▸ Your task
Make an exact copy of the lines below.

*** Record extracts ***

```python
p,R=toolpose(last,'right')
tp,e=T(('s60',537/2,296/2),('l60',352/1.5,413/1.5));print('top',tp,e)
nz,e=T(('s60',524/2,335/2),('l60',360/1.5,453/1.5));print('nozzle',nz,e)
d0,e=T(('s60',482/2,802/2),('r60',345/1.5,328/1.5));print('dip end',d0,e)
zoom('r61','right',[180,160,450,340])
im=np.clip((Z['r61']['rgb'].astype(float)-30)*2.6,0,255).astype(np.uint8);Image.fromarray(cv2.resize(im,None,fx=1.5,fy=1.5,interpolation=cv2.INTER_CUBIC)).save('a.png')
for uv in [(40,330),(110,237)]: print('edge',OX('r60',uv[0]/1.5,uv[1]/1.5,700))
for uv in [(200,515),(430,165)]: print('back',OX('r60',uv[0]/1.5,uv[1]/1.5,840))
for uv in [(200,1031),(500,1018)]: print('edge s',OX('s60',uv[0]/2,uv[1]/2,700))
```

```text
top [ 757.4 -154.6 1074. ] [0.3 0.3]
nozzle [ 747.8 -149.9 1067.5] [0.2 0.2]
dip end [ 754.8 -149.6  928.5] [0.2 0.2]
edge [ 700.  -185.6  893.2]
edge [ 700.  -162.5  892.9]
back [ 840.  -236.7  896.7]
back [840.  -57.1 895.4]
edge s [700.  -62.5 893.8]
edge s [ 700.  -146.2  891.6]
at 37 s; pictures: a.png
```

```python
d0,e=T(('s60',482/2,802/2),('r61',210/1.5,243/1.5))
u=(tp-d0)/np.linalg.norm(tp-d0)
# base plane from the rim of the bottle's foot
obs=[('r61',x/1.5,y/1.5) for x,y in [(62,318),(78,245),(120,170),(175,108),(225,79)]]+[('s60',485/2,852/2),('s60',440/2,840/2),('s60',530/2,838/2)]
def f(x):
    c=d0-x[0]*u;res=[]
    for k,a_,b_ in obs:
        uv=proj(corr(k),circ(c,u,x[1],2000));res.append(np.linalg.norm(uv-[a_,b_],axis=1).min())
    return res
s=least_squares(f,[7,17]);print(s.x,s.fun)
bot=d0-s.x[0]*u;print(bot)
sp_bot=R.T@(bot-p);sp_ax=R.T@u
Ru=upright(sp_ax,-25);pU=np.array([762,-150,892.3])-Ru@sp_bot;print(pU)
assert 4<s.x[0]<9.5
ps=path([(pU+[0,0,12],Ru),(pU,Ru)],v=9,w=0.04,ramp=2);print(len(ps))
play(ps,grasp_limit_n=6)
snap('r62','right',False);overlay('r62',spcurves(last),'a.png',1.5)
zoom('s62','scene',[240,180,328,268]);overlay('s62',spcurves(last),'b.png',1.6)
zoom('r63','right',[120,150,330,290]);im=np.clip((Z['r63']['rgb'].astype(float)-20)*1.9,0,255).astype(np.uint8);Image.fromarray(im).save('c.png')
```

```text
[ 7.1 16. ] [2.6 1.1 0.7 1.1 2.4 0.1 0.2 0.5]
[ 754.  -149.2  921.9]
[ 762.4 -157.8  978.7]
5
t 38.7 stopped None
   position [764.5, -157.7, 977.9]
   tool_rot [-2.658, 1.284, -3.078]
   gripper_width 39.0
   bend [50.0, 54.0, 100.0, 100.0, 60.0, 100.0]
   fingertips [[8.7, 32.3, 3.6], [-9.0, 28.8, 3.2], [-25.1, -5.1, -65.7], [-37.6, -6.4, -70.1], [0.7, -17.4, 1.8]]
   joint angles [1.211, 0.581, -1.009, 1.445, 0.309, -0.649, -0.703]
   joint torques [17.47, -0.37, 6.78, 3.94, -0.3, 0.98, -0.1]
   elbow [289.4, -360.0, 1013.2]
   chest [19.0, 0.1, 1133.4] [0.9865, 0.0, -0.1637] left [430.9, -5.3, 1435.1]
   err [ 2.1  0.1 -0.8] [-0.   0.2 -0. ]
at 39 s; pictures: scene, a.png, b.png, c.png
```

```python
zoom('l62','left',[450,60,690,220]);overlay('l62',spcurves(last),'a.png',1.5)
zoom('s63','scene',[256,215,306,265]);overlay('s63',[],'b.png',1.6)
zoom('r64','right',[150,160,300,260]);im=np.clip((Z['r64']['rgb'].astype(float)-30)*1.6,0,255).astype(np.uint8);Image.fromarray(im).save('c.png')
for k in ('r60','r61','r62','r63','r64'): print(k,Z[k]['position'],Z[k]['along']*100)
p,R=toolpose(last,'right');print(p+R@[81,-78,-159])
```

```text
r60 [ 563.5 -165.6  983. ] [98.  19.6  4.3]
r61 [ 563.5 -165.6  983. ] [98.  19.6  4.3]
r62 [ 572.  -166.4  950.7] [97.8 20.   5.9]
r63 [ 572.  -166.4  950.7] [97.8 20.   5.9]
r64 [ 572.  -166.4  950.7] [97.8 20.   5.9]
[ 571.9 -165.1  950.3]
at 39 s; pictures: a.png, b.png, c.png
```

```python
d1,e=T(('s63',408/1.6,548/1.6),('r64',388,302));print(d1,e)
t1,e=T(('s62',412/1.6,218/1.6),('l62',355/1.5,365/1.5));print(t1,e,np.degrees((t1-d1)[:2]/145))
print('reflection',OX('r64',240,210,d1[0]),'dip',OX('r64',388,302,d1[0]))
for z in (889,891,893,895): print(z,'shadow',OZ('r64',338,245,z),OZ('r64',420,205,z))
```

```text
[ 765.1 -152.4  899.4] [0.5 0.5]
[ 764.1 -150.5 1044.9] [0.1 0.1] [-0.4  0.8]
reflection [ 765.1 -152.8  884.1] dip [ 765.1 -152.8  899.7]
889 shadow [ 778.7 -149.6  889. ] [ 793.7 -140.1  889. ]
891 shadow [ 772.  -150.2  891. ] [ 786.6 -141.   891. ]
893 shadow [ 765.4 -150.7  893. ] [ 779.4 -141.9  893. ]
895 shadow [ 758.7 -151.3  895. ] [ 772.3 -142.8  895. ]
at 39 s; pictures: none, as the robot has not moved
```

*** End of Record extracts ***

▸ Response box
```python
p,R=toolpose(last,'right')
tp,e=T(('s60',537/2,296/2),('l60',352/1.5,413/1.5));print('top',tp,e)
nz,e=T(('s60',524/2,335/2),('l60',360/1.5,453/1.5));print('nozzle',nz,e)
d0,e=T(('s60',482/2,802/2),('r60',345/1.5,328/1.5));print('dip end',d0,e)
zoom('r61','right',[180,160,450,340])
im=np.clip((Z['r61']['rgb'].astype(float)-30)*2.6,0,255).astype(np.uint8);Image.fromarray(cv2.resize(im,None,fx=1.5,fy=1.5,interpolation=cv2.INTER_CUBIC)).save('a.png')
for uv in [(40,330),(110,237)]: print('edge',OX('r60',uv[0]/1.5,uv[1]/1.5,700))
for uv in [(200,515),(430,165)]: print('back',OX('r60',uv[0]/1.5,uv[1]/1.5,840))
for uv in [(200,1031),(500,1018)]: print('edge s',OX('s60',uv[0]/2,uv[1]/2,700))
```

```text
top [ 757.4 -154.6 1074. ] [0.3 0.3]
nozzle [ 747.8 -149.9 1067.5] [0.2 0.2]
dip end [ 754.8 -149.6  928.5] [0.2 0.2]
edge [ 700.  -185.6  893.2]
edge [ 700.  -162.5  892.9]
back [ 840.  -236.7  896.7]
back [840.  -57.1 895.4]
edge s [700.  -62.5 893.8]
edge s [ 700.  -146.2  891.6]
at 37 s; pictures: a.png
```

```python
d0,e=T(('s60',482/2,802/2),('r61',210/1.5,243/1.5))
u=(tp-d0)/np.linalg.norm(tp-d0)
# base plane from the rim of the bottle's foot
obs=[('r61',x/1.5,y/1.5) for x,y in [(62,318),(78,245),(120,170),(175,108),(225,79)]]+[('s60',485/2,852/2),('s60',440/2,840/2),('s60',530/2,838/2)]
def f(x):
    c=d0-x[0]*u;res=[]
    for k,a_,b_ in obs:
        uv=proj(corr(k),circ(c,u,x[1],2000));res.append(np.linalg.norm(uv-[a_,b_],axis=1).min())
    return res
s=least_squares(f,[7,17]);print(s.x,s.fun)
bot=d0-s.x[0]*u;print(bot)
sp_bot=R.T@(bot-p);sp_ax=R.T@u
Ru=upright(sp_ax,-25);pU=np.array([762,-150,892.3])-Ru@sp_bot;print(pU)
assert 4<s.x[0]<9.5
ps=path([(pU+[0,0,12],Ru),(pU,Ru)],v=9,w=0.04,ramp=2);print(len(ps))
play(ps,grasp_limit_n=6)
snap('r62','right',False);overlay('r62',spcurves(last),'a.png',1.5)
zoom('s62','scene',[240,180,328,268]);overlay('s62',spcurves(last),'b.png',1.6)
zoom('r63','right',[120,150,330,290]);im=np.clip((Z['r63']['rgb'].astype(float)-20)*1.9,0,255).astype(np.uint8);Image.fromarray(im).save('c.png')
```

```text
[ 7.1 16. ] [2.6 1.1 0.7 1.1 2.4 0.1 0.2 0.5]
[ 754.  -149.2  921.9]
[ 762.4 -157.8  978.7]
5
t 38.7 stopped None
   position [764.5, -157.7, 977.9]
   tool_rot [-2.658, 1.284, -3.078]
   gripper_width 39.0
   bend [50.0, 54.0, 100.0, 100.0, 60.0, 100.0]
   fingertips [[8.7, 32.3, 3.6], [-9.0, 28.8, 3.2], [-25.1, -5.1, -65.7], [-37.6, -6.4, -70.1], [0.7, -17.4, 1.8]]
   joint angles [1.211, 0.581, -1.009, 1.445, 0.309, -0.649, -0.703]
   joint torques [17.47, -0.37, 6.78, 3.94, -0.3, 0.98, -0.1]
   elbow [289.4, -360.0, 1013.2]
   chest [19.0, 0.1, 1133.4] [0.9865, 0.0, -0.1637] left [430.9, -5.3, 1435.1]
   err [ 2.1  0.1 -0.8] [-0.   0.2 -0. ]
at 39 s; pictures: scene, a.png, b.png, c.png
```

```python
zoom('l62','left',[450,60,690,220]);overlay('l62',spcurves(last),'a.png',1.5)
zoom('s63','scene',[256,215,306,265]);overlay('s63',[],'b.png',1.6)
zoom('r64','right',[150,160,300,260]);im=np.clip((Z['r64']['rgb'].astype(float)-30)*1.6,0,255).astype(np.uint8);Image.fromarray(im).save('c.png')
for k in ('r60','r61','r62','r63','r64'): print(k,Z[k]['position'],Z[k]['along']*100)
p,R=toolpose(last,'right');print(p+R@[81,-78,-159])
```

```text
r60 [ 563.5 -165.6  983. ] [98.  19.6  4.3]
r61 [ 563.5 -165.6  983. ] [98.  19.6  4.3]
r62 [ 572.  -166.4  950.7] [97.8 20.   5.9]
r63 [ 572.  -166.4  950.7] [97.8 20.   5.9]
r64 [ 572.  -166.4  950.7] [97.8 20.   5.9]
[ 571.9 -165.1  950.3]
at 39 s; pictures: a.png, b.png, c.png
```

```python
d1,e=T(('s63',408/1.6,548/1.6),('r64',388,302));print(d1,e)
t1,e=T(('s62',412/1.6,218/1.6),('l62',355/1.5,365/1.5));print(t1,e,np.degrees((t1-d1)[:2]/145))
print('reflection',OX('r64',240,210,d1[0]),'dip',OX('r64',388,302,d1[0]))
for z in (889,891,893,895): print(z,'shadow',OZ('r64',338,245,z),OZ('r64',420,205,z))
```

```text
[ 765.1 -152.4  899.4] [0.5 0.5]
[ 764.1 -150.5 1044.9] [0.1 0.1] [-0.4  0.8]
reflection [ 765.1 -152.8  884.1] dip [ 765.1 -152.8  899.7]
889 shadow [ 778.7 -149.6  889. ] [ 793.7 -140.1  889. ]
891 shadow [ 772.  -150.2  891. ] [ 786.6 -141.   891. ]
893 shadow [ 765.4 -150.7  893. ] [ 779.4 -141.9  893. ]
895 shadow [ 758.7 -151.3  895. ] [ 772.3 -142.8  895. ]
at 39 s; pictures: none, as the robot has not moved
```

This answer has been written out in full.